In afwachting van deze voorstellen werd het passend geacht om niet-systeemrelevante beleggingsondernemingen toe te staan de VKV in haar bestaande versie toe te passen voordat de wijzigingen van kracht worden. Systeemrelevante beleggingsondernemingen zullen dan weer worden onderworpen aan de gewijzigde versie van de VKV. Hiermee wordt geborgd dat systeemrelevante ondernemingen passend worden behandeld, terwijl de regeldruk wordt verlicht voor niet-systeemrelevante ondernemingen die anders tijdelijk een nieuw voor kredietinstellingen en systeemrelevante beleggingsondernemingen ontwikkeld samenstel van voorschriften zouden moeten toepassen in de periode vóór de definitieve vaststelling van het specifieke prudentieel raamwerk voor beleggingsondernemingen dat in 2017 zal worden voorgesteld.

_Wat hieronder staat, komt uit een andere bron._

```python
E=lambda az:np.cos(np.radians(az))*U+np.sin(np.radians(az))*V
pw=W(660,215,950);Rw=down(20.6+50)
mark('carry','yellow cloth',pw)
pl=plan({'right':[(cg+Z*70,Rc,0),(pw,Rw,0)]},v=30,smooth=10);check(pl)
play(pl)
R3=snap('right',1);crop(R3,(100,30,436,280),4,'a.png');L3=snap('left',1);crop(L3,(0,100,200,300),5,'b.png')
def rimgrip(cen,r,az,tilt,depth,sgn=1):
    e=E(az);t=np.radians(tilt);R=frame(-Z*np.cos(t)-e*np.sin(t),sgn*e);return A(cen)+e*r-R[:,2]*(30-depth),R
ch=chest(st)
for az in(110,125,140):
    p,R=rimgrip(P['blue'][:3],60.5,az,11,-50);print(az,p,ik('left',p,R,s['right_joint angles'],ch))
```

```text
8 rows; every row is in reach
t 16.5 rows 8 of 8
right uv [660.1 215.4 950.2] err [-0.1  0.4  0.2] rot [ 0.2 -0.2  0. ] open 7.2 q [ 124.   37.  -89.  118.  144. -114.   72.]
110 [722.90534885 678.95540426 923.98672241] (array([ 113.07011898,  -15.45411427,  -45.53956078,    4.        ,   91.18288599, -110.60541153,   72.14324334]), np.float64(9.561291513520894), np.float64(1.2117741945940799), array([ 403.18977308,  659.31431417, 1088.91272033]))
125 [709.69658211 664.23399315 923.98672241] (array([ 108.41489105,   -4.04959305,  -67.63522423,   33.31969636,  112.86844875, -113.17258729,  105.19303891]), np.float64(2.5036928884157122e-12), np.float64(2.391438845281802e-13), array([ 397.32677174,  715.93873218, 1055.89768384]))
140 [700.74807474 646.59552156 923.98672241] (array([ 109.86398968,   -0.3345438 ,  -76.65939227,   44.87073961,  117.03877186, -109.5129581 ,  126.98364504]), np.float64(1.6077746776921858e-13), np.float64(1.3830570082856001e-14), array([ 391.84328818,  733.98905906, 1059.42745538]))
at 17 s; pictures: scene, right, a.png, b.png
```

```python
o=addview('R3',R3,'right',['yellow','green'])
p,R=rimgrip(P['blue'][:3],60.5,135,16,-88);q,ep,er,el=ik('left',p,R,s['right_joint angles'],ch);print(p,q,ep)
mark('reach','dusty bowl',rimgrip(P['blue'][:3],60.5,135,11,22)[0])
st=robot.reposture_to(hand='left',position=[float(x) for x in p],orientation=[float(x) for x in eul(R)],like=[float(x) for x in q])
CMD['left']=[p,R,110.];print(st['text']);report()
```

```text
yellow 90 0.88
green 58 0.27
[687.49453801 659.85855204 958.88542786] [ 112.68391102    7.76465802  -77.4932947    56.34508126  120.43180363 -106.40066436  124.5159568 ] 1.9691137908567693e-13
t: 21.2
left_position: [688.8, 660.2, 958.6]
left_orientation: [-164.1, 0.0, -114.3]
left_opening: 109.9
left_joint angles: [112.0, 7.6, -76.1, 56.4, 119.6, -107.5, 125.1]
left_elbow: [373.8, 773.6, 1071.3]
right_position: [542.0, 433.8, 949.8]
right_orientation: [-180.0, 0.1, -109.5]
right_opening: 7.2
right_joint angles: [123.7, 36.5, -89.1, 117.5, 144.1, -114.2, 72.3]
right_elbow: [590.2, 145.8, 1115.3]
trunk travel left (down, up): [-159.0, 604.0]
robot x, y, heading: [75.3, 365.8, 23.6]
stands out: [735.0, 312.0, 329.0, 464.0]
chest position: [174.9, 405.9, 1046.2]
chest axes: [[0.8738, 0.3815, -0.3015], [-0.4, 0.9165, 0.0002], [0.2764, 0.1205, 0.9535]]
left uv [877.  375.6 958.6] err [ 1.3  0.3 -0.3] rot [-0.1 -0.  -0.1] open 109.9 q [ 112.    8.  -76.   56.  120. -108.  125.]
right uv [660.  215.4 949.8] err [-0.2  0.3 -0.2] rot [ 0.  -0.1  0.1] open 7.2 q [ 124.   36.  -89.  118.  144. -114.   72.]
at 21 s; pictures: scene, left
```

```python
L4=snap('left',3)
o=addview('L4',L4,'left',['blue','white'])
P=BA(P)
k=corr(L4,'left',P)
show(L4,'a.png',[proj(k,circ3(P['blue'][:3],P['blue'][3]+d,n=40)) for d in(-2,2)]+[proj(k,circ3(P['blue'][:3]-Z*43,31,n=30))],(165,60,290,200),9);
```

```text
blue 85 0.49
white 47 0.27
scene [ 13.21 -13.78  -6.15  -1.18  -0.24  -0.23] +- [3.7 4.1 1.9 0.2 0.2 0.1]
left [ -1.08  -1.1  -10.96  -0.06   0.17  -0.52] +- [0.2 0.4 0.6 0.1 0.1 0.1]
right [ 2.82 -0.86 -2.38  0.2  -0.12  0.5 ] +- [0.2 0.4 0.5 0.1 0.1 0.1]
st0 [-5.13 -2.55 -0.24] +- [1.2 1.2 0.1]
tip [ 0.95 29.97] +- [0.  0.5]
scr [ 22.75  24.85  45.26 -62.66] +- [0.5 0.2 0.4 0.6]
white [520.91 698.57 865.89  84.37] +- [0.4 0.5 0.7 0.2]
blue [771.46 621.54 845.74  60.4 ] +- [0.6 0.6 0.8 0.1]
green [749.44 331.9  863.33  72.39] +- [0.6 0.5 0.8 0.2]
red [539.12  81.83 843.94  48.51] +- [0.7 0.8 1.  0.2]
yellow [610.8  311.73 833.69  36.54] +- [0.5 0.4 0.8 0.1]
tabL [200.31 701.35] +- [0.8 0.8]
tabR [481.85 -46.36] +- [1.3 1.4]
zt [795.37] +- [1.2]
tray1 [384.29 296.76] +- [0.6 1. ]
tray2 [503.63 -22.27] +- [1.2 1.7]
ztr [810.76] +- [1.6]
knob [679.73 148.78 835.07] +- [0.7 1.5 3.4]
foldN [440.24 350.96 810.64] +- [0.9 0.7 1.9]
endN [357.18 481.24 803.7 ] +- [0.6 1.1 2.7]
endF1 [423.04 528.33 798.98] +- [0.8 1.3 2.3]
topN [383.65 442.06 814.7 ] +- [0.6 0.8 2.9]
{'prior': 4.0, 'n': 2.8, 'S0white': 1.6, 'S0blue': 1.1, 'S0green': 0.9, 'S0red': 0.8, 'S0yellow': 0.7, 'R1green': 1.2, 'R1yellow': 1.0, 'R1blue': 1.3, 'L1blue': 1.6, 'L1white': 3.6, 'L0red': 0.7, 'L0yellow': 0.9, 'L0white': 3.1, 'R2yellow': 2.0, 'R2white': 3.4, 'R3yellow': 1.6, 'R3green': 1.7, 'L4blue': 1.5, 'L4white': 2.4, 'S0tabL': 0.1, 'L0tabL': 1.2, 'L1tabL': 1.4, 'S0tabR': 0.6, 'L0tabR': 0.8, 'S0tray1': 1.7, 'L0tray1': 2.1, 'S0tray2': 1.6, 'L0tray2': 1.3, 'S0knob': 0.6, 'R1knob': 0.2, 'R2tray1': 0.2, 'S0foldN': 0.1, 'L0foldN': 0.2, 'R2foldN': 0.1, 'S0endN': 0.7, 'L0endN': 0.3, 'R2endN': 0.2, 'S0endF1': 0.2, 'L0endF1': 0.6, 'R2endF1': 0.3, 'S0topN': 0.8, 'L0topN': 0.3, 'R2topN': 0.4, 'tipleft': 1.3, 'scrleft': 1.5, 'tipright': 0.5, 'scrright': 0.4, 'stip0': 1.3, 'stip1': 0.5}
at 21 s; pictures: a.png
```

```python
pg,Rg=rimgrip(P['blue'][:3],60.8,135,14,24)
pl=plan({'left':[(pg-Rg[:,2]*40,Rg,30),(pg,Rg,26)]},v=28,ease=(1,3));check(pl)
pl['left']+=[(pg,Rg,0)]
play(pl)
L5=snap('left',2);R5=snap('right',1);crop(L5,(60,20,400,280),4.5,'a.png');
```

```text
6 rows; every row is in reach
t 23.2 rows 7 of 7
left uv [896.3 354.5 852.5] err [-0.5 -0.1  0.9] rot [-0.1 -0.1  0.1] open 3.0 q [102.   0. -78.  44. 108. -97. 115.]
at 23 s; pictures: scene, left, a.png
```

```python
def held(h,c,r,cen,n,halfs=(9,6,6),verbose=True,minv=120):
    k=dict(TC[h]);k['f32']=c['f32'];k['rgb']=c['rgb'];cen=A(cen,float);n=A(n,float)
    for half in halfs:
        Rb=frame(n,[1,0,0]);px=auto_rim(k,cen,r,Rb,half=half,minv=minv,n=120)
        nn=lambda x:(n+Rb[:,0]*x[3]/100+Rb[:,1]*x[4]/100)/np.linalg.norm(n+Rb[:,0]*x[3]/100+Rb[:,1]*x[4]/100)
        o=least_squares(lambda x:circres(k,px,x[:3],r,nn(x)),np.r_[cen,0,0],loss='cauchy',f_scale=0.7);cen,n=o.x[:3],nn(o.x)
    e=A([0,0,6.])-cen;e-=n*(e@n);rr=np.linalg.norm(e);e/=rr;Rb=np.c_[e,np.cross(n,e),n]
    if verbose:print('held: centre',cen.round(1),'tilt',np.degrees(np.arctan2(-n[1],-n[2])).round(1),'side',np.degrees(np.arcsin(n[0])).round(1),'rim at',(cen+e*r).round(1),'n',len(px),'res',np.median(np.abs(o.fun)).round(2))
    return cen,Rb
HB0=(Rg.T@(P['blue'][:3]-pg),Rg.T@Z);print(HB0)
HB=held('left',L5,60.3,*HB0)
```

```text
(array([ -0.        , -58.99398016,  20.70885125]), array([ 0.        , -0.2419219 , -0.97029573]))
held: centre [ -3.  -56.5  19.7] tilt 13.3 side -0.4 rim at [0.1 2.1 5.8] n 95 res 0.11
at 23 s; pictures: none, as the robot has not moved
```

Invoering van een gewijzigd kader voor renterisico (VKV en RKV)

Als gevolg van ontwikkelingen op het niveau van het BCBS met betrekking tot de meting van renterisico's worden de artikelen 84 en 98 RKV en artikel 448 VKV gewijzigd, om een herzien kader in te voeren dat de renterisico's voor posities in de niet-handelsportefeuille in beeld brengt. Deze wijzigingen omvatten de invoering van een gemeenschappelijke standaardbenadering die instellingen kunnen gebruiken om die risico's in beeld te brengen, of waarvan de bevoegde autoriteiten kunnen eisen dat de instelling die gebruikt wanneer de door de instelling voor het in beeld brengen van deze risico's ontwikkelde systemen onbevredigend zijn, alsmede een verbeterde uitschieterstoets en verscherpte openbaarmakingsvereisten. Daarnaast krijgt de EBA in artikel 84 RKV de opdracht om voor de standaardbenadering de methodiek, de criteria en de voorwaarden nader uit te werken die instellingen moeten volgen om renterisico's te identificeren, te evalueren, te beheren en te limiteren, en in artikel 98 RKV de opdracht om de zes schokscenario's te bepalen die bij het toezicht moeten worden toegepast op rentetarieven, en de gemeenschappelijke aanname die instellingen moeten toepassen bij de uitschieterstoets.